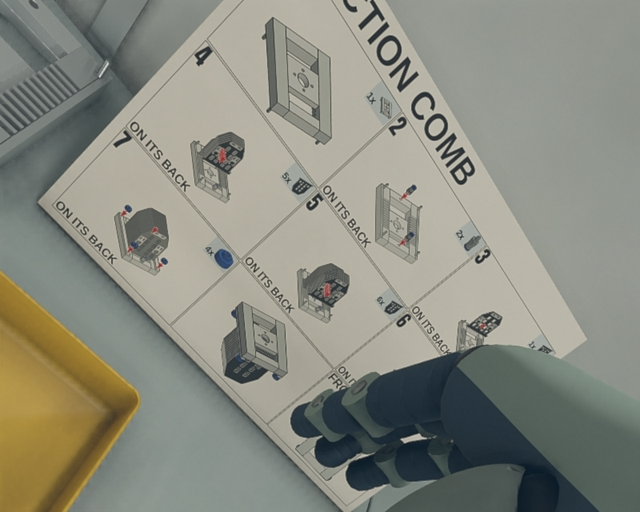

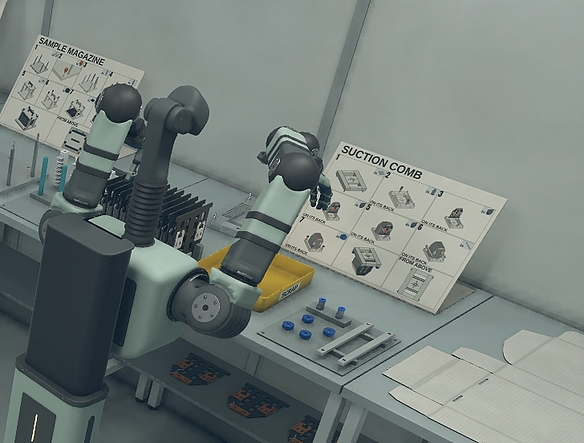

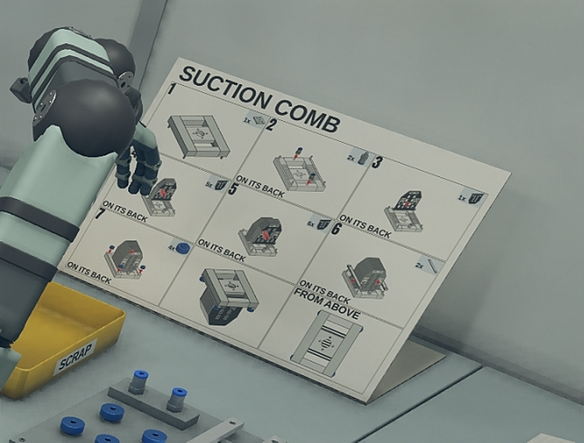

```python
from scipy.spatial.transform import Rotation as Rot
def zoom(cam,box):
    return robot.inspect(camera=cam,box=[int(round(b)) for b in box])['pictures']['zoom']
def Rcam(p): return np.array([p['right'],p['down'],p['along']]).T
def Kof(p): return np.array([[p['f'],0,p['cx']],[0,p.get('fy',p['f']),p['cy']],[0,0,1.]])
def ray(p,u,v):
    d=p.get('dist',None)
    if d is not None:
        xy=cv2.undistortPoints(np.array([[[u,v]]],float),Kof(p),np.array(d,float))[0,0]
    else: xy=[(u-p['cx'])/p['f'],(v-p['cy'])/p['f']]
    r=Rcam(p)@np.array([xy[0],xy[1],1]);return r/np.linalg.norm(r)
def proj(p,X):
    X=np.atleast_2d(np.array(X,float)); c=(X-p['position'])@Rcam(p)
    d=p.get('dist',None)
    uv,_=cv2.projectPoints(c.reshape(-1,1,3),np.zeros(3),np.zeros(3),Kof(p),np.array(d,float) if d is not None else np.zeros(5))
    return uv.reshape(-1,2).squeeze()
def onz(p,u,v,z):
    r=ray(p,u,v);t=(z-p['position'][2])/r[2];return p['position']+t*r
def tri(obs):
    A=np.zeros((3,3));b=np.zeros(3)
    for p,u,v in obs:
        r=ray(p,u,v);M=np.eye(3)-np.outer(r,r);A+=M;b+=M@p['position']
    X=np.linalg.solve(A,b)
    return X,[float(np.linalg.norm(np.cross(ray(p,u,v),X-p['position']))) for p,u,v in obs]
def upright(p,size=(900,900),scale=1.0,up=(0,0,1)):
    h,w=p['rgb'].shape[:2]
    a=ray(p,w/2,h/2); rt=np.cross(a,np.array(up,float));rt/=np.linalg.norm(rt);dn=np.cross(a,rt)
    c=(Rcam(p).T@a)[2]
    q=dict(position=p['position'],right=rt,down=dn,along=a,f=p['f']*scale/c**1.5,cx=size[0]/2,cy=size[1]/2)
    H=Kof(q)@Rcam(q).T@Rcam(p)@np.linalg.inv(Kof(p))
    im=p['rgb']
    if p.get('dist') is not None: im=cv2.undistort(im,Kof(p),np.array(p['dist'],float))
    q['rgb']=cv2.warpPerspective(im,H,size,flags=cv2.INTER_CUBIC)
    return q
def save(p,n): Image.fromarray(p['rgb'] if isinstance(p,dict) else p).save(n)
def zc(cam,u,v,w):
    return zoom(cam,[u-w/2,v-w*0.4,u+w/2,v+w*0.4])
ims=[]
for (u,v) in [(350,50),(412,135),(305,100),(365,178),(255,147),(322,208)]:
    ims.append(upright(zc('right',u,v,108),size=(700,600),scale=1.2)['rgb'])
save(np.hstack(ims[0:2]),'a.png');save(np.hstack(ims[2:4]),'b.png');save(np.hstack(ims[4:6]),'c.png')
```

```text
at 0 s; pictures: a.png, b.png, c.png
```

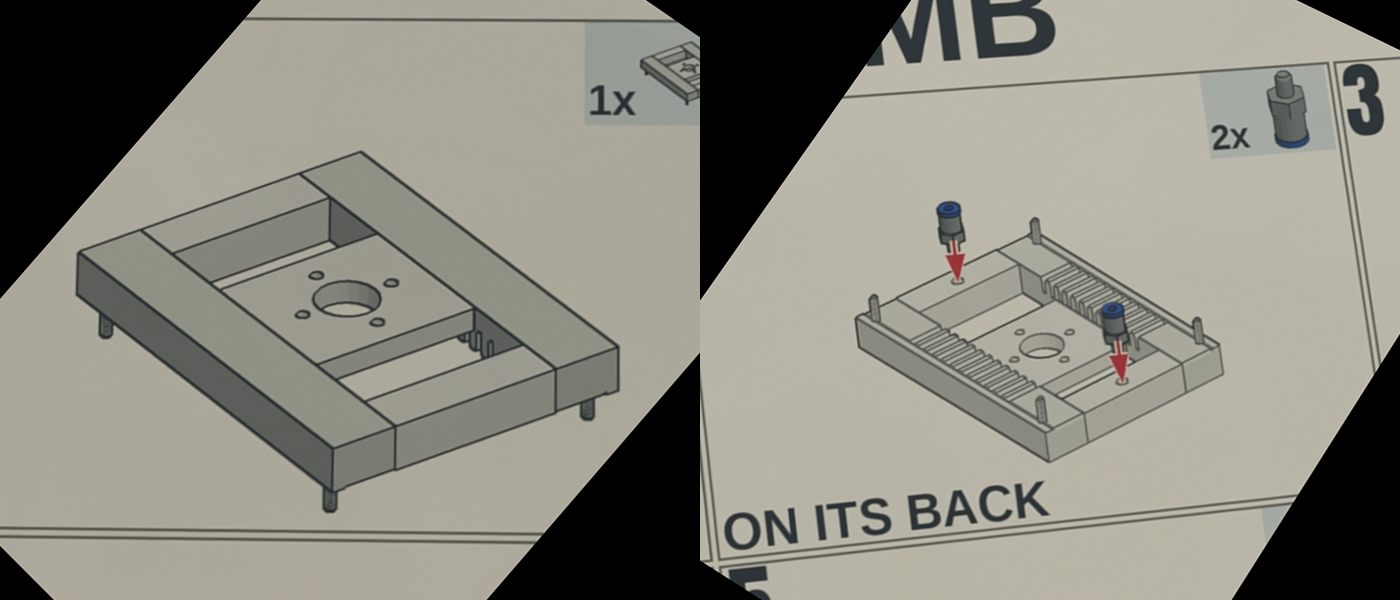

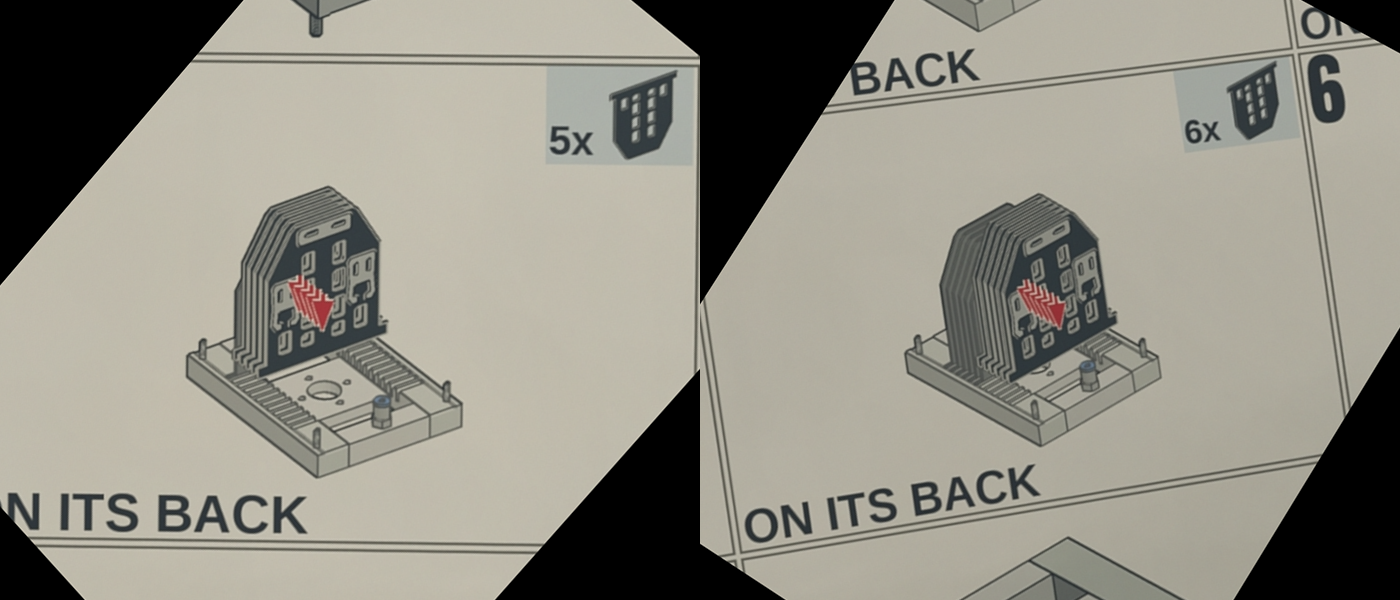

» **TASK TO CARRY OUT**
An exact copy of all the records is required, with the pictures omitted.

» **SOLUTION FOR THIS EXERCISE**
```python
from scipy.spatial.transform import Rotation as Rot
def zoom(cam,box):
    return robot.inspect(camera=cam,box=[int(round(b)) for b in box])['pictures']['zoom']
def Rcam(p): return np.array([p['right'],p['down'],p['along']]).T
def Kof(p): return np.array([[p['f'],0,p['cx']],[0,p.get('fy',p['f']),p['cy']],[0,0,1.]])
def ray(p,u,v):
    d=p.get('dist',None)
    if d is not None:
        xy=cv2.undistortPoints(np.array([[[u,v]]],float),Kof(p),np.array(d,float))[0,0]
    else: xy=[(u-p['cx'])/p['f'],(v-p['cy'])/p['f']]
    r=Rcam(p)@np.array([xy[0],xy[1],1]);return r/np.linalg.norm(r)
def proj(p,X):
    X=np.atleast_2d(np.array(X,float)); c=(X-p['position'])@Rcam(p)
    d=p.get('dist',None)
    uv,_=cv2.projectPoints(c.reshape(-1,1,3),np.zeros(3),np.zeros(3),Kof(p),np.array(d,float) if d is not None else np.zeros(5))
    return uv.reshape(-1,2).squeeze()
def onz(p,u,v,z):
    r=ray(p,u,v);t=(z-p['position'][2])/r[2];return p['position']+t*r
def tri(obs):
    A=np.zeros((3,3));b=np.zeros(3)
    for p,u,v in obs:
        r=ray(p,u,v);M=np.eye(3)-np.outer(r,r);A+=M;b+=M@p['position']
    X=np.linalg.solve(A,b)
    return X,[float(np.linalg.norm(np.cross(ray(p,u,v),X-p['position']))) for p,u,v in obs]
def upright(p,size=(900,900),scale=1.0,up=(0,0,1)):
    h,w=p['rgb'].shape[:2]
    a=ray(p,w/2,h/2); rt=np.cross(a,np.array(up,float));rt/=np.linalg.norm(rt);dn=np.cross(a,rt)
    c=(Rcam(p).T@a)[2]
    q=dict(position=p['position'],right=rt,down=dn,along=a,f=p['f']*scale/c**1.5,cx=size[0]/2,cy=size[1]/2)
    H=Kof(q)@Rcam(q).T@Rcam(p)@np.linalg.inv(Kof(p))
    im=p['rgb']
    if p.get('dist') is not None: im=cv2.undistort(im,Kof(p),np.array(p['dist'],float))
    q['rgb']=cv2.warpPerspective(im,H,size,flags=cv2.INTER_CUBIC)
    return q
def save(p,n): Image.fromarray(p['rgb'] if isinstance(p,dict) else p).save(n)
def zc(cam,u,v,w):
    return zoom(cam,[u-w/2,v-w*0.4,u+w/2,v+w*0.4])
ims=[]
for (u,v) in [(350,50),(412,135),(305,100),(365,178),(255,147),(322,208)]:
    ims.append(upright(zc('right',u,v,108),size=(700,600),scale=1.2)['rgb'])
save(np.hstack(ims[0:2]),'a.png');save(np.hstack(ims[2:4]),'b.png');save(np.hstack(ims[4:6]),'c.png')
```

```text
at 0 s; pictures: a.png, b.png, c.png
```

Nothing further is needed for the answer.